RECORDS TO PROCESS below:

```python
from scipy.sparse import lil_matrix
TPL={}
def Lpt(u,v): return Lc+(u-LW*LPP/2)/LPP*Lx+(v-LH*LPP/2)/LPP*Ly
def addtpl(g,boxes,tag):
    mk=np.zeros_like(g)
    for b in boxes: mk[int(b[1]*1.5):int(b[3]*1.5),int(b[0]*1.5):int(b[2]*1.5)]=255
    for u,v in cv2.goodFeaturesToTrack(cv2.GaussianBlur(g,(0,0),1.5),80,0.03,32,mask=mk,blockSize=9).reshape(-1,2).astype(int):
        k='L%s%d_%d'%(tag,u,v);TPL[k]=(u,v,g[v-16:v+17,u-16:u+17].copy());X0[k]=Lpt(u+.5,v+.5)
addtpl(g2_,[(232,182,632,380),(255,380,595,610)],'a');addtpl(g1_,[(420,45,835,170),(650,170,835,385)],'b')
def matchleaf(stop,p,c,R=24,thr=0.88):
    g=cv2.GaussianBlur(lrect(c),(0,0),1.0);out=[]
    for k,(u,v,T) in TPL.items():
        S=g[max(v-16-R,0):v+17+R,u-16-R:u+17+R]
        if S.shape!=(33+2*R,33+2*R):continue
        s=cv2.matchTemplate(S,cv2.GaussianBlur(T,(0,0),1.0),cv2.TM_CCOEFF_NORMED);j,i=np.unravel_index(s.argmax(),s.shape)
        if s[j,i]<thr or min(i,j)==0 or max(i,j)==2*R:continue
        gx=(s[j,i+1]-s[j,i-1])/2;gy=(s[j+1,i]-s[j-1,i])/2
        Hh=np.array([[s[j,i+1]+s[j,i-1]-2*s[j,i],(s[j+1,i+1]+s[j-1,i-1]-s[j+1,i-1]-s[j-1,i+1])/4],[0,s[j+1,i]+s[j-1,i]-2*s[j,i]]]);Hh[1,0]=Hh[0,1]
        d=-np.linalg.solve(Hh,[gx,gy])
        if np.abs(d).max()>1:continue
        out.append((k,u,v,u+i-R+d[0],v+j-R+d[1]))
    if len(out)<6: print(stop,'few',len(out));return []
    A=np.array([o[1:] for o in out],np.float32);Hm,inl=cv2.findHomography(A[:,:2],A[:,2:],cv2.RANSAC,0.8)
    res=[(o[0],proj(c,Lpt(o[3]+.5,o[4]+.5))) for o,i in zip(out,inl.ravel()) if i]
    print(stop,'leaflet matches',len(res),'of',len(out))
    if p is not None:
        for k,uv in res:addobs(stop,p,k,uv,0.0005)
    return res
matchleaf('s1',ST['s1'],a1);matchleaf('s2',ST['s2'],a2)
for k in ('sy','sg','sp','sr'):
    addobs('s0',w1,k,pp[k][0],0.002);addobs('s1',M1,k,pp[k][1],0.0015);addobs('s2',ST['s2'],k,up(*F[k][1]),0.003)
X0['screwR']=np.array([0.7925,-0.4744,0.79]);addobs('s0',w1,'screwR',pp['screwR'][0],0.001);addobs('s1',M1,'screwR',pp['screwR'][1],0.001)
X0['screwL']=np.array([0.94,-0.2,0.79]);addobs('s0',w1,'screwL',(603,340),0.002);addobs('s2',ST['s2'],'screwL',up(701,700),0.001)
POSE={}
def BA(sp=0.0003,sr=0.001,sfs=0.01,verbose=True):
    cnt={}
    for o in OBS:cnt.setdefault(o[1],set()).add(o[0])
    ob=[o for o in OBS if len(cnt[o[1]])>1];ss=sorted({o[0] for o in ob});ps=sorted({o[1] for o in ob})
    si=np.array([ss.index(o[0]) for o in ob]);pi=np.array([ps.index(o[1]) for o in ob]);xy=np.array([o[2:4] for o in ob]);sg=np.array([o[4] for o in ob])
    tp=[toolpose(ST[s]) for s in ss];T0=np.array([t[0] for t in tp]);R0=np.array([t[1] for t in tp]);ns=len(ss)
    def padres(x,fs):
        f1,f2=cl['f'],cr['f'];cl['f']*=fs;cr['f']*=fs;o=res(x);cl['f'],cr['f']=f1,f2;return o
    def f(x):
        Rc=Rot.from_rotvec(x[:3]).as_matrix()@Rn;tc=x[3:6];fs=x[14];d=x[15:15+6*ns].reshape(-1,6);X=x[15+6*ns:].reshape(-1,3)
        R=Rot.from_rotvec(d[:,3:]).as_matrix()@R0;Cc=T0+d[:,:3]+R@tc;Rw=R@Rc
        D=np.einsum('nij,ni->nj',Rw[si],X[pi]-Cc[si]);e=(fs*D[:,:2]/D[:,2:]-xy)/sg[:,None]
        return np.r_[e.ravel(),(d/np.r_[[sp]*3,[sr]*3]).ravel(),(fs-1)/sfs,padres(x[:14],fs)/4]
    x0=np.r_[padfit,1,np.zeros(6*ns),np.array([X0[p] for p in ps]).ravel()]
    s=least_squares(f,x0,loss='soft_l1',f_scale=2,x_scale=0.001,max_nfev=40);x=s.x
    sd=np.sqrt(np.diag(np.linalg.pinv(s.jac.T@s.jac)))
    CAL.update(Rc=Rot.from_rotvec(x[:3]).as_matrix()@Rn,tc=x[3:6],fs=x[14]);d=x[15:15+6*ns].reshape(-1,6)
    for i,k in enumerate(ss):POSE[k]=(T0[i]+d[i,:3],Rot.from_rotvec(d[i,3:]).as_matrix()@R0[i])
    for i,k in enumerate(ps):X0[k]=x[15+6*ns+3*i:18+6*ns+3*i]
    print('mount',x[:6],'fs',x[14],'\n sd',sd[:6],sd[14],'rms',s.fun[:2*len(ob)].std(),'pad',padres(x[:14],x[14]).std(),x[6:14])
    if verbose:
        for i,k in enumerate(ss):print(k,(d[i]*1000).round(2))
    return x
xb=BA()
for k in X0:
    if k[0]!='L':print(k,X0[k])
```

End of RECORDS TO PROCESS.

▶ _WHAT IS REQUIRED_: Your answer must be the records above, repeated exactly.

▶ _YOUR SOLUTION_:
```python
from scipy.sparse import lil_matrix
TPL={}
def Lpt(u,v): return Lc+(u-LW*LPP/2)/LPP*Lx+(v-LH*LPP/2)/LPP*Ly
def addtpl(g,boxes,tag):
    mk=np.zeros_like(g)
    for b in boxes: mk[int(b[1]*1.5):int(b[3]*1.5),int(b[0]*1.5):int(b[2]*1.5)]=255
    for u,v in cv2.goodFeaturesToTrack(cv2.GaussianBlur(g,(0,0),1.5),80,0.03,32,mask=mk,blockSize=9).reshape(-1,2).astype(int):
        k='L%s%d_%d'%(tag,u,v);TPL[k]=(u,v,g[v-16:v+17,u-16:u+17].copy());X0[k]=Lpt(u+.5,v+.5)
addtpl(g2_,[(232,182,632,380),(255,380,595,610)],'a');addtpl(g1_,[(420,45,835,170),(650,170,835,385)],'b')
def matchleaf(stop,p,c,R=24,thr=0.88):
    g=cv2.GaussianBlur(lrect(c),(0,0),1.0);out=[]
    for k,(u,v,T) in TPL.items():
        S=g[max(v-16-R,0):v+17+R,u-16-R:u+17+R]
        if S.shape!=(33+2*R,33+2*R):continue
        s=cv2.matchTemplate(S,cv2.GaussianBlur(T,(0,0),1.0),cv2.TM_CCOEFF_NORMED);j,i=np.unravel_index(s.argmax(),s.shape)
        if s[j,i]<thr or min(i,j)==0 or max(i,j)==2*R:continue
        gx=(s[j,i+1]-s[j,i-1])/2;gy=(s[j+1,i]-s[j-1,i])/2
        Hh=np.array([[s[j,i+1]+s[j,i-1]-2*s[j,i],(s[j+1,i+1]+s[j-1,i-1]-s[j+1,i-1]-s[j-1,i+1])/4],[0,s[j+1,i]+s[j-1,i]-2*s[j,i]]]);Hh[1,0]=Hh[0,1]
        d=-np.linalg.solve(Hh,[gx,gy])
        if np.abs(d).max()>1:continue
        out.append((k,u,v,u+i-R+d[0],v+j-R+d[1]))
    if len(out)<6: print(stop,'few',len(out));return []
    A=np.array([o[1:] for o in out],np.float32);Hm,inl=cv2.findHomography(A[:,:2],A[:,2:],cv2.RANSAC,0.8)
    res=[(o[0],proj(c,Lpt(o[3]+.5,o[4]+.5))) for o,i in zip(out,inl.ravel()) if i]
    print(stop,'leaflet matches',len(res),'of',len(out))
    if p is not None:
        for k,uv in res:addobs(stop,p,k,uv,0.0005)
    return res
matchleaf('s1',ST['s1'],a1);matchleaf('s2',ST['s2'],a2)
for k in ('sy','sg','sp','sr'):
    addobs('s0',w1,k,pp[k][0],0.002);addobs('s1',M1,k,pp[k][1],0.0015);addobs('s2',ST['s2'],k,up(*F[k][1]),0.003)
X0['screwR']=np.array([0.7925,-0.4744,0.79]);addobs('s0',w1,'screwR',pp['screwR'][0],0.001);addobs('s1',M1,'screwR',pp['screwR'][1],0.001)
X0['screwL']=np.array([0.94,-0.2,0.79]);addobs('s0',w1,'screwL',(603,340),0.002);addobs('s2',ST['s2'],'screwL',up(701,700),0.001)
POSE={}
def BA(sp=0.0003,sr=0.001,sfs=0.01,verbose=True):
    cnt={}
    for o in OBS:cnt.setdefault(o[1],set()).add(o[0])
    ob=[o for o in OBS if len(cnt[o[1]])>1];ss=sorted({o[0] for o in ob});ps=sorted({o[1] for o in ob})
    si=np.array([ss.index(o[0]) for o in ob]);pi=np.array([ps.index(o[1]) for o in ob]);xy=np.array([o[2:4] for o in ob]);sg=np.array([o[4] for o in ob])
    tp=[toolpose(ST[s]) for s in ss];T0=np.array([t[0] for t in tp]);R0=np.array([t[1] for t in tp]);ns=len(ss)
    def padres(x,fs):
        f1,f2=cl['f'],cr['f'];cl['f']*=fs;cr['f']*=fs;o=res(x);cl['f'],cr['f']=f1,f2;return o
    def f(x):
        Rc=Rot.from_rotvec(x[:3]).as_matrix()@Rn;tc=x[3:6];fs=x[14];d=x[15:15+6*ns].reshape(-1,6);X=x[15+6*ns:].reshape(-1,3)
        R=Rot.from_rotvec(d[:,3:]).as_matrix()@R0;Cc=T0+d[:,:3]+R@tc;Rw=R@Rc
        D=np.einsum('nij,ni->nj',Rw[si],X[pi]-Cc[si]);e=(fs*D[:,:2]/D[:,2:]-xy)/sg[:,None]
        return np.r_[e.ravel(),(d/np.r_[[sp]*3,[sr]*3]).ravel(),(fs-1)/sfs,padres(x[:14],fs)/4]
    x0=np.r_[padfit,1,np.zeros(6*ns),np.array([X0[p] for p in ps]).ravel()]
    s=least_squares(f,x0,loss='soft_l1',f_scale=2,x_scale=0.001,max_nfev=40);x=s.x
    sd=np.sqrt(np.diag(np.linalg.pinv(s.jac.T@s.jac)))
    CAL.update(Rc=Rot.from_rotvec(x[:3]).as_matrix()@Rn,tc=x[3:6],fs=x[14]);d=x[15:15+6*ns].reshape(-1,6)
    for i,k in enumerate(ss):POSE[k]=(T0[i]+d[i,:3],Rot.from_rotvec(d[i,3:]).as_matrix()@R0[i])
    for i,k in enumerate(ps):X0[k]=x[15+6*ns+3*i:18+6*ns+3*i]
    print('mount',x[:6],'fs',x[14],'\n sd',sd[:6],sd[14],'rms',s.fun[:2*len(ob)].std(),'pad',padres(x[:14],x[14]).std(),x[6:14])
    if verbose:
        for i,k in enumerate(ss):print(k,(d[i]*1000).round(2))
    return x
xb=BA()
for k in X0:
    if k[0]!='L':print(k,X0[k])
```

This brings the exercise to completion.